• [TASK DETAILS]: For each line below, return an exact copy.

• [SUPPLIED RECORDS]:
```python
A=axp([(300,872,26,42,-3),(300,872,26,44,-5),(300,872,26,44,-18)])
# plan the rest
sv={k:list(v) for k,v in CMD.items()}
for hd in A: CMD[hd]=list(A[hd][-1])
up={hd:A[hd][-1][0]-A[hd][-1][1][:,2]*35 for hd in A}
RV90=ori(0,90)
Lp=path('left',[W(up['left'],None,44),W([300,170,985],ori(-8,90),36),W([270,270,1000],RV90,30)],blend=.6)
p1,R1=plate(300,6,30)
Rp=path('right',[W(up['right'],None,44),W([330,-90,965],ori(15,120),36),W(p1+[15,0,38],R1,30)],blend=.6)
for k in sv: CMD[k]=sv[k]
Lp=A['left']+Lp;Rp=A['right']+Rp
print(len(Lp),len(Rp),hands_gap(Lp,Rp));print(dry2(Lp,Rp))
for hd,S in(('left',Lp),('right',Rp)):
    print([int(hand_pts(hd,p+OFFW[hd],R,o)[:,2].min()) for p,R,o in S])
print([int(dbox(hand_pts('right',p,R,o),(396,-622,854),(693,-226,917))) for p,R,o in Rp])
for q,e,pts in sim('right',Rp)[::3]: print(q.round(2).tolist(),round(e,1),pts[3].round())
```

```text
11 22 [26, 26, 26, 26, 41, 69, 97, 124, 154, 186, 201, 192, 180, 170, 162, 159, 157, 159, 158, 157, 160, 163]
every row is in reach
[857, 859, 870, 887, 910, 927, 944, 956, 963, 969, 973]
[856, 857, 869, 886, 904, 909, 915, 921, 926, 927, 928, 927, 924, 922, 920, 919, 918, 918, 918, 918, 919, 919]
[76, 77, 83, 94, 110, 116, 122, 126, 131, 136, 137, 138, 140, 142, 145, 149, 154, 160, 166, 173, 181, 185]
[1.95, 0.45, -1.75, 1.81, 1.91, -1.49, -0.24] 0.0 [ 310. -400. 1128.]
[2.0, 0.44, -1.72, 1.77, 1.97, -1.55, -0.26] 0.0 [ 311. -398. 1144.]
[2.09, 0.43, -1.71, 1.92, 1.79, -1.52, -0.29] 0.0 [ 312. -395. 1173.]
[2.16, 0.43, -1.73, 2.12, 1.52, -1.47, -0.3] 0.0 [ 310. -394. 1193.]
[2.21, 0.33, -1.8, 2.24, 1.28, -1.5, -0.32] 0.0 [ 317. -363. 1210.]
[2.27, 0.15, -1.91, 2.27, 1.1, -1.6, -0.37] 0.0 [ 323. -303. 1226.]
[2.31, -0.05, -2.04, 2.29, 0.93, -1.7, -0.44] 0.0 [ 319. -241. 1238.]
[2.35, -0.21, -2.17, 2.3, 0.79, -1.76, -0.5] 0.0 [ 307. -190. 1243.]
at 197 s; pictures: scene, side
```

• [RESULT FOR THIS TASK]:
```python
A=axp([(300,872,26,42,-3),(300,872,26,44,-5),(300,872,26,44,-18)])
# plan the rest
sv={k:list(v) for k,v in CMD.items()}
for hd in A: CMD[hd]=list(A[hd][-1])
up={hd:A[hd][-1][0]-A[hd][-1][1][:,2]*35 for hd in A}
RV90=ori(0,90)
Lp=path('left',[W(up['left'],None,44),W([300,170,985],ori(-8,90),36),W([270,270,1000],RV90,30)],blend=.6)
p1,R1=plate(300,6,30)
Rp=path('right',[W(up['right'],None,44),W([330,-90,965],ori(15,120),36),W(p1+[15,0,38],R1,30)],blend=.6)
for k in sv: CMD[k]=sv[k]
Lp=A['left']+Lp;Rp=A['right']+Rp
print(len(Lp),len(Rp),hands_gap(Lp,Rp));print(dry2(Lp,Rp))
for hd,S in(('left',Lp),('right',Rp)):
    print([int(hand_pts(hd,p+OFFW[hd],R,o)[:,2].min()) for p,R,o in S])
print([int(dbox(hand_pts('right',p,R,o),(396,-622,854),(693,-226,917))) for p,R,o in Rp])
for q,e,pts in sim('right',Rp)[::3]: print(q.round(2).tolist(),round(e,1),pts[3].round())
```

```text
11 22 [26, 26, 26, 26, 41, 69, 97, 124, 154, 186, 201, 192, 180, 170, 162, 159, 157, 159, 158, 157, 160, 163]
every row is in reach
[857, 859, 870, 887, 910, 927, 944, 956, 963, 969, 973]
[856, 857, 869, 886, 904, 909, 915, 921, 926, 927, 928, 927, 924, 922, 920, 919, 918, 918, 918, 918, 919, 919]
[76, 77, 83, 94, 110, 116, 122, 126, 131, 136, 137, 138, 140, 142, 145, 149, 154, 160, 166, 173, 181, 185]
[1.95, 0.45, -1.75, 1.81, 1.91, -1.49, -0.24] 0.0 [ 310. -400. 1128.]
[2.0, 0.44, -1.72, 1.77, 1.97, -1.55, -0.26] 0.0 [ 311. -398. 1144.]
[2.09, 0.43, -1.71, 1.92, 1.79, -1.52, -0.29] 0.0 [ 312. -395. 1173.]
[2.16, 0.43, -1.73, 2.12, 1.52, -1.47, -0.3] 0.0 [ 310. -394. 1193.]
[2.21, 0.33, -1.8, 2.24, 1.28, -1.5, -0.32] 0.0 [ 317. -363. 1210.]
[2.27, 0.15, -1.91, 2.27, 1.1, -1.6, -0.37] 0.0 [ 323. -303. 1226.]
[2.31, -0.05, -2.04, 2.29, 0.93, -1.7, -0.44] 0.0 [ 319. -241. 1238.]
[2.35, -0.21, -2.17, 2.3, 0.79, -1.76, -0.5] 0.0 [ 307. -190. 1243.]
at 197 s; pictures: scene, side
```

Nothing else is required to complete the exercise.